ついにこの日が来た。
セラはここ数日緊張したまま過ごしていた。
今日、オリヴィアの補佐に就くのだ。
補佐役は各部署の持ち回り制だったらしいが、オリヴィアやミカエルたちと会えるこの務めをやりたがる天使は多い。
代わってもらおうと頼み込む者も少なくはなく、天使とはいえ、気の弱い者もおり、断り切れないこともあった。
務めをきちんと果たしてもらえれば、オリヴィアもミカエルたちも文句はないのだが、ミーハー心が過ぎて彼女たちに迷惑をかける者や、前任者からの引き継ぎを十分に行えず、ミスを重ねる者もいたため、補佐役は慎重に選ばれるようになり、順番が回ってきても当事者以外に告げることはなくなった。

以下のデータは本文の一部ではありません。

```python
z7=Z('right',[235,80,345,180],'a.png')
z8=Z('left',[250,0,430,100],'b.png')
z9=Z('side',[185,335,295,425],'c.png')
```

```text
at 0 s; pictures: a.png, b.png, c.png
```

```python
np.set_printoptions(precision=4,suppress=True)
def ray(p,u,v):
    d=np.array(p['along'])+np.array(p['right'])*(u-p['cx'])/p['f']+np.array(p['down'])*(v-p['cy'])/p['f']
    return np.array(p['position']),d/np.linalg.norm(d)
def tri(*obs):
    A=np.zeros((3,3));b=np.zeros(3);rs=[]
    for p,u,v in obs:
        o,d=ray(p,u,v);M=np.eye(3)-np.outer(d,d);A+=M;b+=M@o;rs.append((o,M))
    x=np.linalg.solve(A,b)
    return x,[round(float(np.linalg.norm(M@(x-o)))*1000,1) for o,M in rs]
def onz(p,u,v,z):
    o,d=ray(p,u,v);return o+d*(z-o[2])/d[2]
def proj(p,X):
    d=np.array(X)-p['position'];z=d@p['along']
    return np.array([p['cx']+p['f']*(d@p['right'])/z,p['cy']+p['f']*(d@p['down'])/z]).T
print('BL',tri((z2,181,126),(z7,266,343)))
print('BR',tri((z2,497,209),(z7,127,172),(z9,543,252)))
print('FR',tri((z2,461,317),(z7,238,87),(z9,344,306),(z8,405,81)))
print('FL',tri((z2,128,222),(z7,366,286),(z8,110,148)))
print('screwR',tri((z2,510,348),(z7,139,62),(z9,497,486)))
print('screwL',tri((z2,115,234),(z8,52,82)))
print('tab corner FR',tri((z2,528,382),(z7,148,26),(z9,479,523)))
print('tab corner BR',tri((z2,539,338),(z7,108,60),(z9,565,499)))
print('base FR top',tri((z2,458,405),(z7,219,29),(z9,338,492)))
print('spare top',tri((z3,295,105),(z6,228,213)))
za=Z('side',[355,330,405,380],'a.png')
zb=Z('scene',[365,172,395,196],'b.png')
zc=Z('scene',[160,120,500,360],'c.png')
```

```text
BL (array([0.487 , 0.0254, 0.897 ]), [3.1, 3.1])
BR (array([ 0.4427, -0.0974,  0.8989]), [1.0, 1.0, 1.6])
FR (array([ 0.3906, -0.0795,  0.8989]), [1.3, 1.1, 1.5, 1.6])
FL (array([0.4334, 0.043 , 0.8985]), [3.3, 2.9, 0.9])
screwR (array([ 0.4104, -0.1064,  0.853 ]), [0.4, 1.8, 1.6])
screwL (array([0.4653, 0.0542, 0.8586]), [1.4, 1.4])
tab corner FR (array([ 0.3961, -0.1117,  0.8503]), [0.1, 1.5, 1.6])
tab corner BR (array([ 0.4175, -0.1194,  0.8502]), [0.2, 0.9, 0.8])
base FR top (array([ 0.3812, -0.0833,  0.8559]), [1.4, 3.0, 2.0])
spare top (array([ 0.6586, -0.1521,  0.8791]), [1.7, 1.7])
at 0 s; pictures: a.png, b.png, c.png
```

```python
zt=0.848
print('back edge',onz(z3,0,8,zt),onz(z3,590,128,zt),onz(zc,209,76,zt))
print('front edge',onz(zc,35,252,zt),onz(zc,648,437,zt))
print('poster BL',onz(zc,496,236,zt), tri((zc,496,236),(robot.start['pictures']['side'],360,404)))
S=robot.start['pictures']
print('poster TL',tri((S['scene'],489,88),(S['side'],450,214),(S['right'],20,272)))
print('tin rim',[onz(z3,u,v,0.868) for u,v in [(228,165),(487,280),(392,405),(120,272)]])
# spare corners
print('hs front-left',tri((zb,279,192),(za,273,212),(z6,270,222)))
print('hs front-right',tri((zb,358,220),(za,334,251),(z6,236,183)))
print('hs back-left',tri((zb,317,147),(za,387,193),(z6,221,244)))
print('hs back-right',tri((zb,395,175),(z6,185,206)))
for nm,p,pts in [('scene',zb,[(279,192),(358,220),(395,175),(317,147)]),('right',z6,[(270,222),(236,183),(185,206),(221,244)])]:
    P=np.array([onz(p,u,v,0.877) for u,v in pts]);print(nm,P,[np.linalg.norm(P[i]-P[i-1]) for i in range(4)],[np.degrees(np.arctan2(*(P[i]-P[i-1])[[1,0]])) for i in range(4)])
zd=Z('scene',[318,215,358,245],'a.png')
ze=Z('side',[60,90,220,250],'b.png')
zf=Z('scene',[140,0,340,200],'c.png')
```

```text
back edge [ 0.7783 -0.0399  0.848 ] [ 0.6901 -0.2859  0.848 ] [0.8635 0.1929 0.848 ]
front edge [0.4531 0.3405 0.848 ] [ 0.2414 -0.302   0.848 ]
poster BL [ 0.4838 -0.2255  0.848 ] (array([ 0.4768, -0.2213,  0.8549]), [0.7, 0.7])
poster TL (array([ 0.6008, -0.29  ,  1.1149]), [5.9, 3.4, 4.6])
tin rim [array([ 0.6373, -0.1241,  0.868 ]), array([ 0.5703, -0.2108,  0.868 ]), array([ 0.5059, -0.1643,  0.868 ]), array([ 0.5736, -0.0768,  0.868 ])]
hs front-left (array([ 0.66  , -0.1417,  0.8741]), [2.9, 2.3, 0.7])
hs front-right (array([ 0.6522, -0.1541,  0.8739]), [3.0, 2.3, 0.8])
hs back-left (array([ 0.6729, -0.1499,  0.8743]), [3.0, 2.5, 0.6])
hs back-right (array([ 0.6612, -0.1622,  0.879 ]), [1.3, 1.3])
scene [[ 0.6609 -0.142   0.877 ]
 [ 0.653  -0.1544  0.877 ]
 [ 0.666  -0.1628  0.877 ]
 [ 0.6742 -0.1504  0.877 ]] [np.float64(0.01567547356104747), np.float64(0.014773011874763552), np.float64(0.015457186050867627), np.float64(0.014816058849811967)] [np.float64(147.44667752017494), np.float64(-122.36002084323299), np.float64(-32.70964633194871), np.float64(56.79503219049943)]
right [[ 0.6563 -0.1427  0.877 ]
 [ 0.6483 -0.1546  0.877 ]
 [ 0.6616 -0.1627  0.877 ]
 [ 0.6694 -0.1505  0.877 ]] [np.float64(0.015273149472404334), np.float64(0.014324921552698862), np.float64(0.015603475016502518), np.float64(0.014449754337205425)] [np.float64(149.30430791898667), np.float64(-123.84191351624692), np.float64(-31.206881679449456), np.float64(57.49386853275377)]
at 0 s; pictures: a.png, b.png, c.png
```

オリヴィアへの憧れを公言しながらも、こうして補佐役の一人に選ばれたのは、セラが務めを真面目に続けてきたからだ。
「が、頑張れ!私!」
鏡で何度も身支度を繰り返す。
今日は憧れの天使たちの前に出るのだから、身なりも完璧でなければならない。
補佐の一人にすぎない自分に、彼らが興味を示すことはないだろう。
だが、憧れの存在を前に身なりが少しでも乱れているのは嫌だった。
鏡の前で何度目かの確認をした後、グッと自身を鼓舞するように拳を握り締め、セラはもう一度だけ姿を確かめてから、ようやく部屋を出た。
補佐役初日に遅刻など、笑い話だ。
咎められることはないが、スピーカーには苦笑いを浮かべられそうである。
せっかく務めを認められ、スピーカーが補佐に選んでくれたのだから、恩を仇で返したくなかった。
急いで指定された場所へ向かう途中、同じ補佐役に選ばれた天使と出会った。
「おはよう!セラ!あなた、オリヴィアの補佐は初めてよね!一緒に行きましょう!」
「ありがとう!もう緊張してうまく飛べなくて…あなたと一緒なら心強いわ!」
「ふふ、あなたはオリヴィアに憧れてるって言っていたものね」
その天使は部署の先輩で、セラと同じく優秀な天使だった。
部署に配属されたのはセラよりも早かったため、これまでも何回かオリヴィアの補佐役に選ばれたベテランでもある。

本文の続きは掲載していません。